Twenty images per sample were acquired after 2, 4, 6, 8, 14, 16, and 24 h of culture, and the percentage of germination (n > 10,000) and the speed of growth of pollen tubes (n > 35) were measured using ImageJ software (Abràmoff et al., 2004). Germination assays and the speed of growth of pollen tubes were repeated six times. For measurement of the diameter of pollen tubes, wild-type and pme48−/− pollen grains were harvested by dabbing flowers onto silane-coated microscope slides. Slides were incubated at 30°C for 30 min in a moist chamber, subsequently covered with liquid GM, and grown for 4 h in a growth chamber in the dark at 22°C. The diameter of pollen tubes was determined on the images with ImageJ (n = 126 and n = 172 for wild-type and pme48−/− pollen tubes, respectively, from four independent experiments).
Pollen grains were also cultured in the GM supplemented with 1 mm EDTA or 2.5 mm CaCl2∙2H2O to reach the final concentration of 7.5 mm CaCl2.

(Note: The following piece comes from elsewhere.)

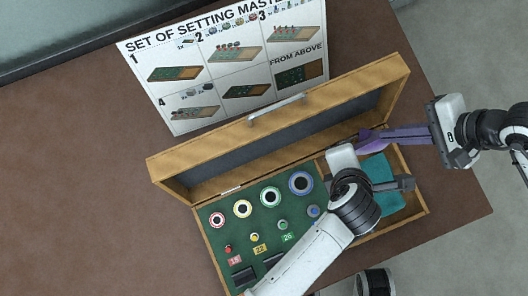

In Vivo Pollen Tube Growth
Emasculated mature flowers from wild-type plants were hand pollinated with wild-type or mutant (pme48−/−) pollen grains. The pollinated pistils were collected 6, 12, and 24 h after pollination and fixed in an ethanol:acetic acid (3:1, v/v) solution. The fixed pistils were rehydrated with successive baths of ethanol (70%, 50%, and 30% [v/v]), washed three times with distilled water, and treated overnight in a softening solution composed of 8 m NaOH. After several washes with distilled water, the pistil tissues were stained with decolorized Aniline Blue solution (0.1% [w/v] Aniline Blue in 100 mm K3PO4 buffer, pH 11) for 2 h in the dark (Johnson-Brousseau and McCormick, 2004).

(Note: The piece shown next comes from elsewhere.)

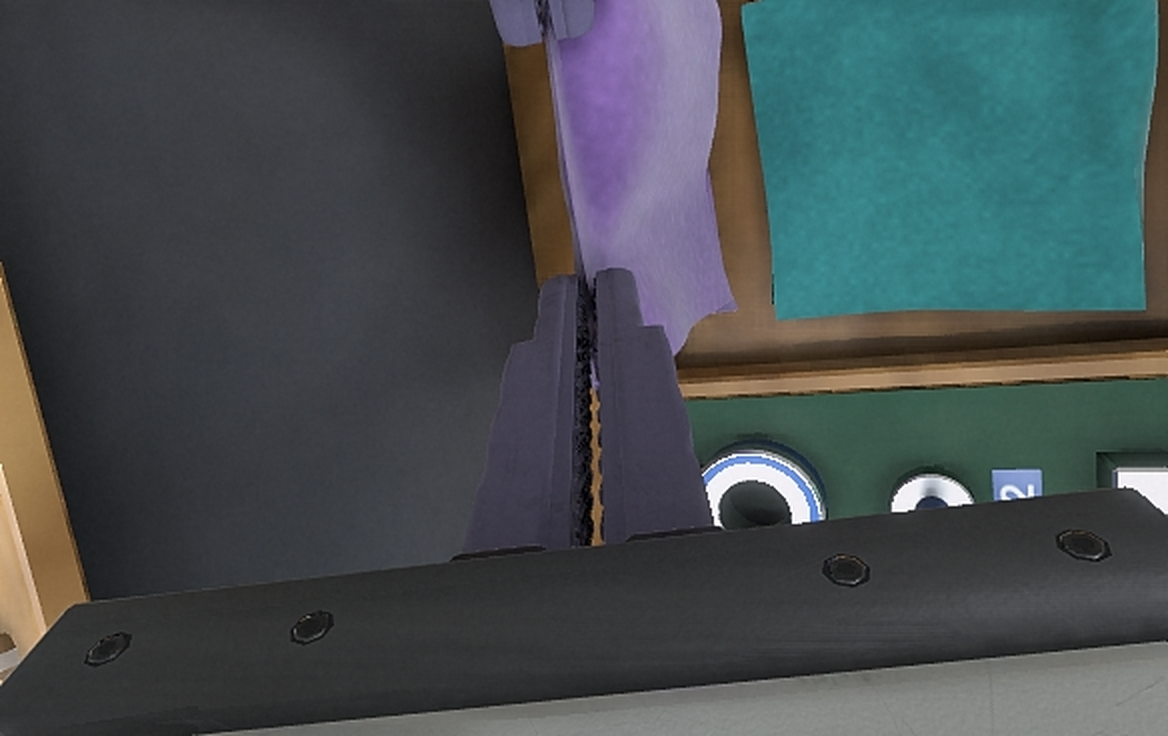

Viability Test and DAPI Staining
The viability of pollen grains was assessed using FDA dissolved in acetone at 10 mg mL−1 and stored at −20°C. Prior to each experiment, FDA was diluted in a 10% Suc solution to a final concentration of 0.2 mg mL−1. Hydrated pollen grains were dipped in 250 µL of the FDA solution on a glass slide and kept in the dark for 5 min. A minimum of 1,000 pollen grains were analyzed.

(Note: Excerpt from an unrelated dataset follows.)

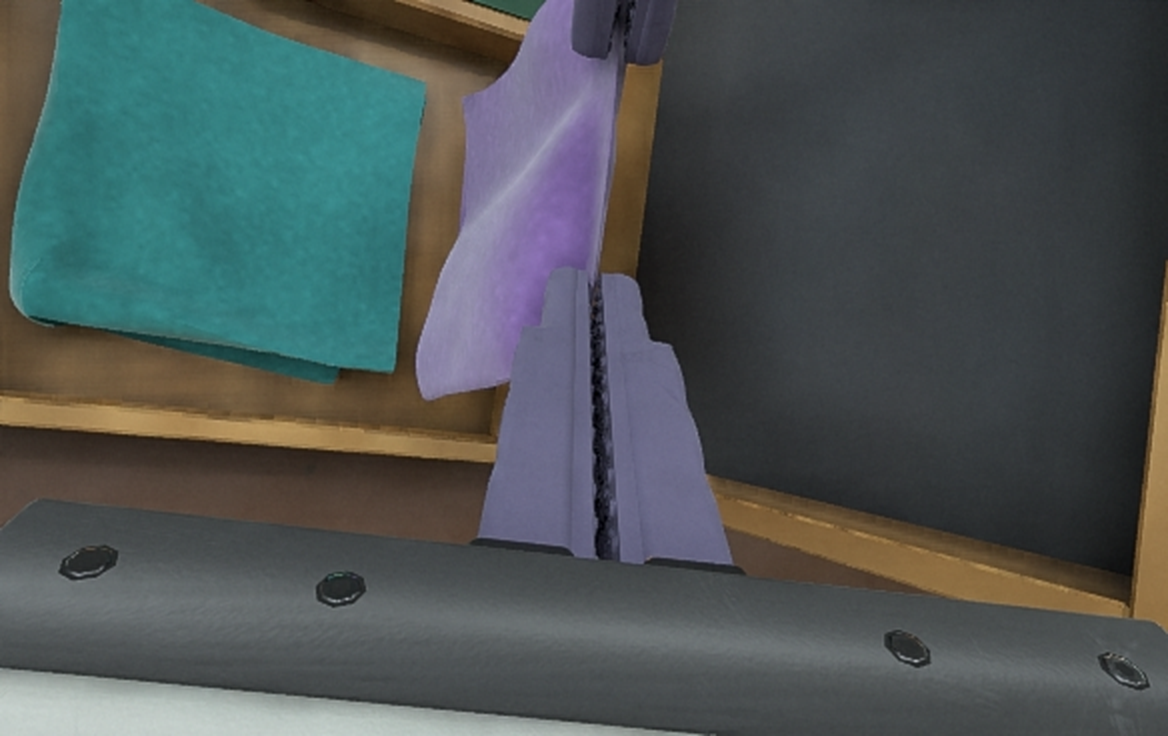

The nuclei of the pollen grains were stained with 10 µg mL−1 DAPI for 15 min in the dark at room temperature. At least 250 pollen grains were analyzed for each mutant or the wild type.
Immunolocalization of Highly Methylesterified HG Epitopes
Immunolocalization was performed by cell surface labeling as described previously by Dardelle et al. (2010) or on semithin sections. For the cell surface immunolabeling, pollen grains or pollen tubes in GM were mixed (v/v) with a fixation medium containing 100 mm PIPES buffer, pH 6.9, 4 mm MgSO4∙7H2O, 4 mm EGTA, 10% (w/v) Suc, and 5% (w/v) formaldehyde and incubated for 90 min at room temperature. Pollen grains or pollen tubes were rinsed three times by centrifugation with 50 mm PIPES buffer, pH 6.9, 2 mm MgSO4∙7H2O, and 2 mm EGTA and three times with phosphate-buffered saline (PBS; 100 mm potassium phosphate, pH 7.4, 138 mm NaCl, and 2.7 mm KCl).
For immunolocalization on semithin sections, dry pollen grains were fixed in ethanol:acetic acid (3:1, v/v) and rinsed in 75% (v/v) ethanol. After centrifugation, the pellet of pollen grains was embedded in a block of 2% (w/v) agarose. The block was then incubated in 75%, 95%, and 100% (v/v) ethanol for 1.5 h each at room temperature. Pollen grains were then transferred in increasing concentrations of methacrylate (25%, 50%, 75%, and 100%) according to Baskin et al. (1992). The resin was polymerized at 4°C for 24 h under UV light. Semithin sections (1 µm) were obtained with the EM UC6 ultramicrotome (Leica) and deposited on poly-l-Lys-coated microscope slides.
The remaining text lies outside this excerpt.